I just stumbled across Francis Hwang’s urirequire library, via _why, and I just had one of those ‘why didn’t I come up with this?’ moments.

If you haven’t played with Ruby yet, or just don’t feel like clicking the link, here’s what it does: at every require (which has similar mechanics to its Java and Python import counterparts) that starts with http://, https:// or ftp://, it reaches for the contents of the file remotely and eval()s them. It actually overwrites the standard require method, and this way, it can load any Ruby script that can reach and just use it, instantly.

There are, of course, very serious security implications with running remote code just like that, but keeping in mind that we have Ruby’s tainting mechanism and that with just a one-line change to one of the regexes used we can have code that’s only loaded from trusted (or local) servers, the safety part of it can be reasonably covered. Of course, if you want to get serious about it, code signing might be the best option, and I don’t see any technical impediments to that.

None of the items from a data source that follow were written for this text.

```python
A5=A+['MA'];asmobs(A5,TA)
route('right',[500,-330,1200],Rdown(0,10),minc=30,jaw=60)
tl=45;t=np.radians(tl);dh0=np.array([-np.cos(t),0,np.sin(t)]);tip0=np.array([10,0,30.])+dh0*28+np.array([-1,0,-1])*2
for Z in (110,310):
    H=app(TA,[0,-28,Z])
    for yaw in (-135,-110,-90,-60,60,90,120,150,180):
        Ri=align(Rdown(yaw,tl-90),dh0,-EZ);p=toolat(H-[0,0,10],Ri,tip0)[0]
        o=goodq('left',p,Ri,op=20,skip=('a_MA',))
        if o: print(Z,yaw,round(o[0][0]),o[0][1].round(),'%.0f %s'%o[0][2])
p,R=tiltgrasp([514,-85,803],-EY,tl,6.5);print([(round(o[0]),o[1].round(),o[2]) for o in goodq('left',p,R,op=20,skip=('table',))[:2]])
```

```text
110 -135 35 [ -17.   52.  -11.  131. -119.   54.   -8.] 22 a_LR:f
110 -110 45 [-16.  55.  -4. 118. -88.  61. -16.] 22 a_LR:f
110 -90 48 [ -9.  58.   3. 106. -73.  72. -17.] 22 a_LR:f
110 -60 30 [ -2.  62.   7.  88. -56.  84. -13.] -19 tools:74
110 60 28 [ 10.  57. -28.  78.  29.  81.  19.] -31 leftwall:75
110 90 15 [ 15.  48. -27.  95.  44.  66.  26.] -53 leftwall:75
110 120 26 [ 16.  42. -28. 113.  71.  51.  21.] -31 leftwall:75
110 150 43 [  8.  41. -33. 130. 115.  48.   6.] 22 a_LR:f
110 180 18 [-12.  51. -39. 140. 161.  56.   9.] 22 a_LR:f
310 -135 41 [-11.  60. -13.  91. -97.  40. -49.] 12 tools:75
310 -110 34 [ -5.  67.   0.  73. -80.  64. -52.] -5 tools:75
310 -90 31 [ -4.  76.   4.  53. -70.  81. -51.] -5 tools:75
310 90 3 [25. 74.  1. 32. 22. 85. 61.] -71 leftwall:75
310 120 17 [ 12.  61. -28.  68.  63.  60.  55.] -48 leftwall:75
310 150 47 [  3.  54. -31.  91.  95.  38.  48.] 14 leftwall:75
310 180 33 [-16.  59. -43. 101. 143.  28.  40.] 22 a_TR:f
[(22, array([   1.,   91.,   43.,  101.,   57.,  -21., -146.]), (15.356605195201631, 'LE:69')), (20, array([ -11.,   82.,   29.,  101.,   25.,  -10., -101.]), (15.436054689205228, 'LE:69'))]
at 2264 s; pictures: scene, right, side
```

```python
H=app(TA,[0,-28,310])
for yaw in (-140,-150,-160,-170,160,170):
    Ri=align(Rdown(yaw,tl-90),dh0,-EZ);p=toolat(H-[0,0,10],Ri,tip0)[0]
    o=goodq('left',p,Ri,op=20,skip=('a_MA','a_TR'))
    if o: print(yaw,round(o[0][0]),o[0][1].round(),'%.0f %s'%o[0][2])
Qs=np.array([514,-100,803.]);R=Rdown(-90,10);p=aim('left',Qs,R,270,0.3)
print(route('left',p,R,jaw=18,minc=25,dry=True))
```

Essentially, we have the most interesting bit of Maven, the downloading of dependencies, automatically built in. Want everything running on the bleeding edge? Point the require to a ViewCVS HEAD page, like this one for urirequire. Want to use a specific version? No worries – point it to a different ViewCVS page. Or have servers seamlessly bootstrapping their installation and configuration from a central location, Java WebStart-like desktop applications updating at start-up, WebService client libraries delivered by the server on demand, there are so many interesting things that can be done with this.

Certainly, most of them have indeed been done before, but not with the same flare, not with the same piece-of-cakeness to it.